The views expressed are those of the author and do not necessarily reflect the views of ASPA as an organization.

By Michael R. Ford
August 9, 2019

It is not uncommon for my budgeting students, particularly pre-service students, to ask me why the course is important. It is a reasonable question. Most Masters of Public Administration (MPA) students do not end up working in finance departments. But, I tell them, even if you have no ambition of working in a budgeting office, mastering budget documents is a powerful practical skill for career advancement.

Most have us have experienced the job interview question, “What is your greatest weakness?” Rather than saying you work too hard or care too much, I always advise students to answer honestly regarding their lack of experience, i.e. say you know there will be a learning curve given you do not have years of experience with the organization. This lack of experience is something every new employee faces, but it is something that can be overcome by mastering your organization’s budget.
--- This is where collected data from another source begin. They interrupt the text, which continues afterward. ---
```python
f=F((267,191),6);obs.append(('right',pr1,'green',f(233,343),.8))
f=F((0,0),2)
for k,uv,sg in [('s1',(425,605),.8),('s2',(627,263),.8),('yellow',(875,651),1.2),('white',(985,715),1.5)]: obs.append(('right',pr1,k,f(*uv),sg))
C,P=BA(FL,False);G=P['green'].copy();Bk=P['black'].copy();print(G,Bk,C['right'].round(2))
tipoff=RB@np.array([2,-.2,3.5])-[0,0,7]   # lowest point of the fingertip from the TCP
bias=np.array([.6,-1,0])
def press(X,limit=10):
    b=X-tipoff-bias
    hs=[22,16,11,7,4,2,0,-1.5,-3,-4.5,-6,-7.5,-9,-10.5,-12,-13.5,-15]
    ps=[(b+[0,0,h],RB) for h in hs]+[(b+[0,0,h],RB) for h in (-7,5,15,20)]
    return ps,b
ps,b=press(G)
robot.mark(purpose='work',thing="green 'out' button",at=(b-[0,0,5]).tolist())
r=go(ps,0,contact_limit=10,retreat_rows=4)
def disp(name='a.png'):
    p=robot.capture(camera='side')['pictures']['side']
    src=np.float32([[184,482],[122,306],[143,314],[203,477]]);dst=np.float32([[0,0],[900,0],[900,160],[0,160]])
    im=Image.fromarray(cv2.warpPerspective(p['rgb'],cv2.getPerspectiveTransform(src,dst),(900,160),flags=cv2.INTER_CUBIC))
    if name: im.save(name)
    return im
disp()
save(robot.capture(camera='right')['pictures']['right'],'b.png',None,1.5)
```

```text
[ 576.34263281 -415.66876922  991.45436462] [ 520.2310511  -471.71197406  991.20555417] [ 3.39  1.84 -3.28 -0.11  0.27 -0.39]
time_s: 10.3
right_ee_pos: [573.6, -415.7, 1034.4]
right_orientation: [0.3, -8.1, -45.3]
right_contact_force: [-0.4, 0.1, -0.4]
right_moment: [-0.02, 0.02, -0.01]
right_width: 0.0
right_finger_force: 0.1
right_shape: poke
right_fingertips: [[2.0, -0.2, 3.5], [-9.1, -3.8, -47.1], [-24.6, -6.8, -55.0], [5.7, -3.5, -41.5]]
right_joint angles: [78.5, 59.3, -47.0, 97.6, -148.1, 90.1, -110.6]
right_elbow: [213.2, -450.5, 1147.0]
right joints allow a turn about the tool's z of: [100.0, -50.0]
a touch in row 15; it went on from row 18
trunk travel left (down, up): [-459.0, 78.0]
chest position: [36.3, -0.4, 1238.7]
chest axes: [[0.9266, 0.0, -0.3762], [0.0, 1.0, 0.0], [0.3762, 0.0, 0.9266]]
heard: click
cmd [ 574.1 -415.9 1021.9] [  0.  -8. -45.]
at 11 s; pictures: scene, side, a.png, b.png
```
It takes years to fully understand the institutional history of an organization, but only a couple of hours to master its finances.

Just a quick glance at an expenditure summary page (usually in the first 20 pages of a budget) will give you a pretty good idea of that organization’s priorities. There is of course value to asking colleagues what they feel is important and not important, but there is little ambiguity in the actual financial numbers. Comparing a few years of budget documents and looking for trends can provide an even fuller picture of how the organization’s priorities are evolving over time. For more complex organizations you can easily find department level expenditure summaries that can provide a more granular look at what matters to your immediate colleagues.
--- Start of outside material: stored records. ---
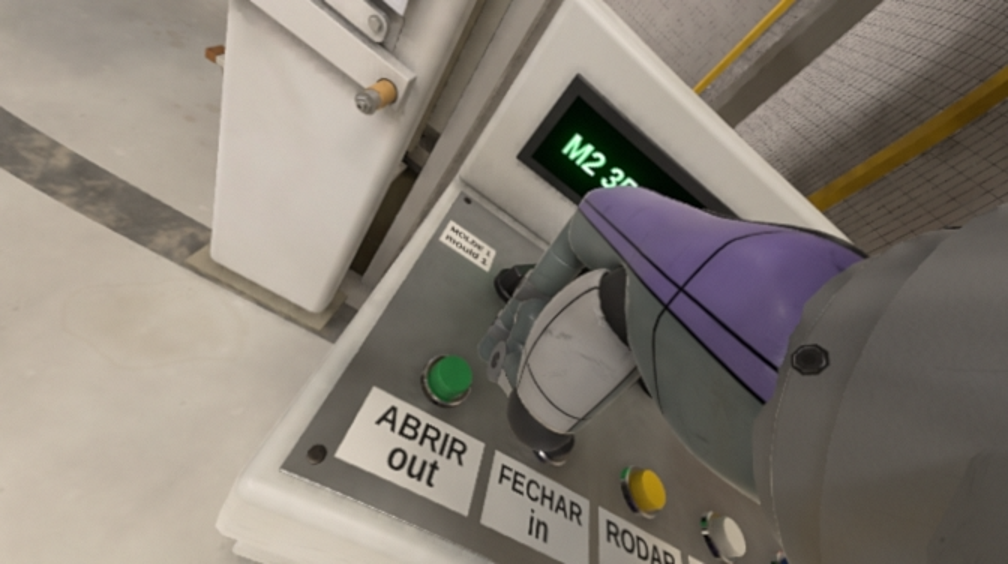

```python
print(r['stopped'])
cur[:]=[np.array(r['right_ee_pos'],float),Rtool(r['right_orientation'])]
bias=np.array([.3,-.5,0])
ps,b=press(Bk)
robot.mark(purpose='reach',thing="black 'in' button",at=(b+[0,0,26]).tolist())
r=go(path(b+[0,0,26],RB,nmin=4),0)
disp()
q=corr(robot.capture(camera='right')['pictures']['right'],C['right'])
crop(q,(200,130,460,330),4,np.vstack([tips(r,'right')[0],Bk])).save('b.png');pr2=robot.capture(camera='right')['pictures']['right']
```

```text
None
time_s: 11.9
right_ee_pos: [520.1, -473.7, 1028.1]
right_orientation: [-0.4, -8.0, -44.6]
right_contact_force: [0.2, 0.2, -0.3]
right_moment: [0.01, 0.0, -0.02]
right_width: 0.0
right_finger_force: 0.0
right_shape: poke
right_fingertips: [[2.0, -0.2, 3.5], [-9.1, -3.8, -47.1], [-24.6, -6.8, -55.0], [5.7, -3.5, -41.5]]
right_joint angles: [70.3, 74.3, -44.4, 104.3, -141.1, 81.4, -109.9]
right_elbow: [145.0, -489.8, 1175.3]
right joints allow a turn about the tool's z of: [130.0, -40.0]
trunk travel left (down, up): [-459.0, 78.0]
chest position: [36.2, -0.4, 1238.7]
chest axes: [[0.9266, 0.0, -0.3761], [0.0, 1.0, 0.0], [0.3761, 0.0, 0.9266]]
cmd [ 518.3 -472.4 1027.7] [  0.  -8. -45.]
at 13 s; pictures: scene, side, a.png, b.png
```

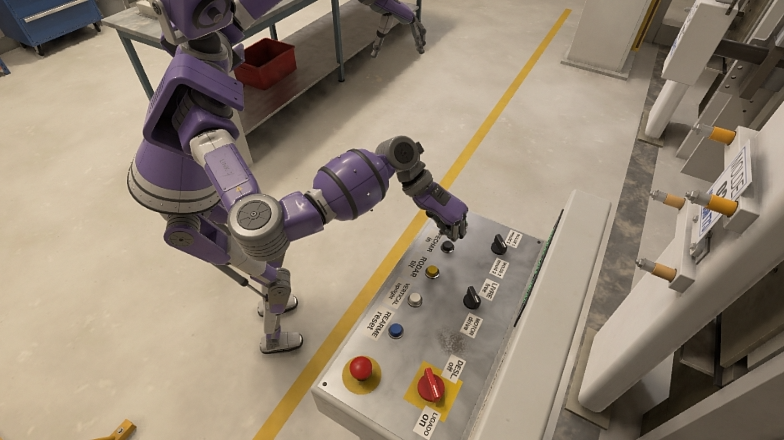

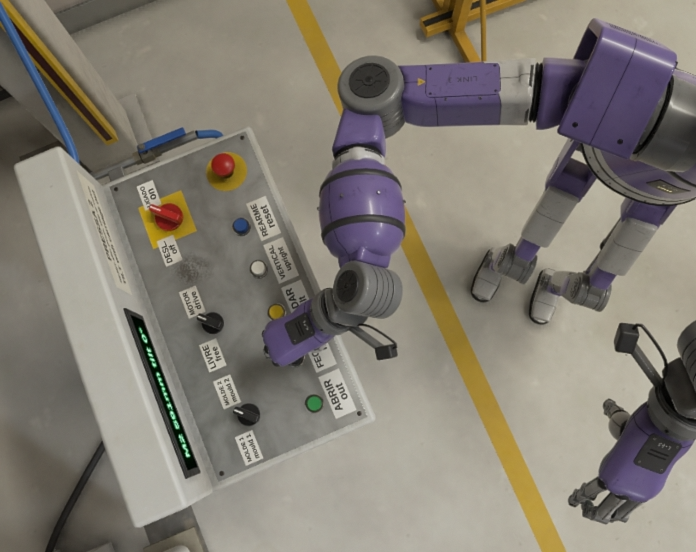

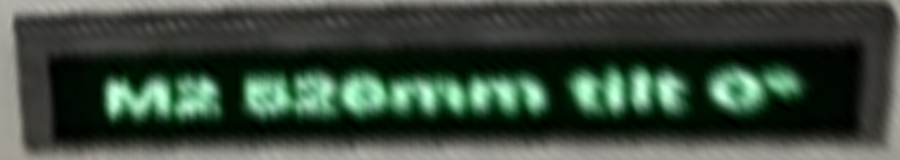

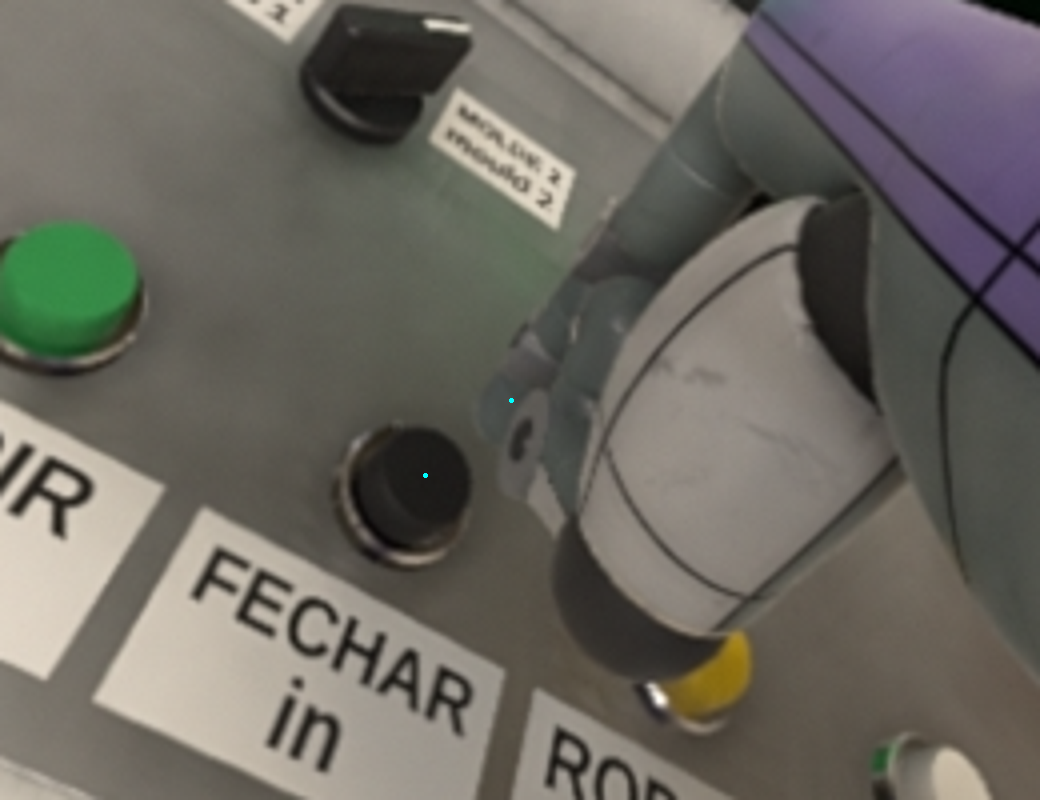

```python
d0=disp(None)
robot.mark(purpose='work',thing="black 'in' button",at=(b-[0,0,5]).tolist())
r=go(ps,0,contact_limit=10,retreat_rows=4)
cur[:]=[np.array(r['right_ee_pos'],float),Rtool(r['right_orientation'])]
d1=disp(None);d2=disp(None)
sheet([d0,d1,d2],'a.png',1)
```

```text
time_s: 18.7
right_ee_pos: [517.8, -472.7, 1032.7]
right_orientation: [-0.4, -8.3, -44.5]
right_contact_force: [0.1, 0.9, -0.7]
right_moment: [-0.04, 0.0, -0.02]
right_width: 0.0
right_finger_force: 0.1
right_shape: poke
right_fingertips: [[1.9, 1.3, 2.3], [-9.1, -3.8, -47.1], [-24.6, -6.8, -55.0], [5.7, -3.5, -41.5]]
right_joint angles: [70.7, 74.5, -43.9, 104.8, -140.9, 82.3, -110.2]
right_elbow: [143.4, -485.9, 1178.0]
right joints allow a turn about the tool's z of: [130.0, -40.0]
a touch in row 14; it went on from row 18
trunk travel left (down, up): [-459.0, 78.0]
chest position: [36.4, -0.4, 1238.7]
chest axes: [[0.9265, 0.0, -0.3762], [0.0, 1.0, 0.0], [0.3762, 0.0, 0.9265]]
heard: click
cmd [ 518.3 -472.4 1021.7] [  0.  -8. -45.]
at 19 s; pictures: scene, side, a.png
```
Knowing where the money is coming from is no less valuable. Revenue options are always limited in the public sector. An employee who fully understands the sources of the revenue funding their department and/or program is an employee well-positioned to be creative during the annual (or bi-annual) budget process. The budgeting process is often a zero-sum game where different departments or programs are seeking pieces of the same pie. Going into that competition with a clear understanding of revenue sources gives you a competitive advantage.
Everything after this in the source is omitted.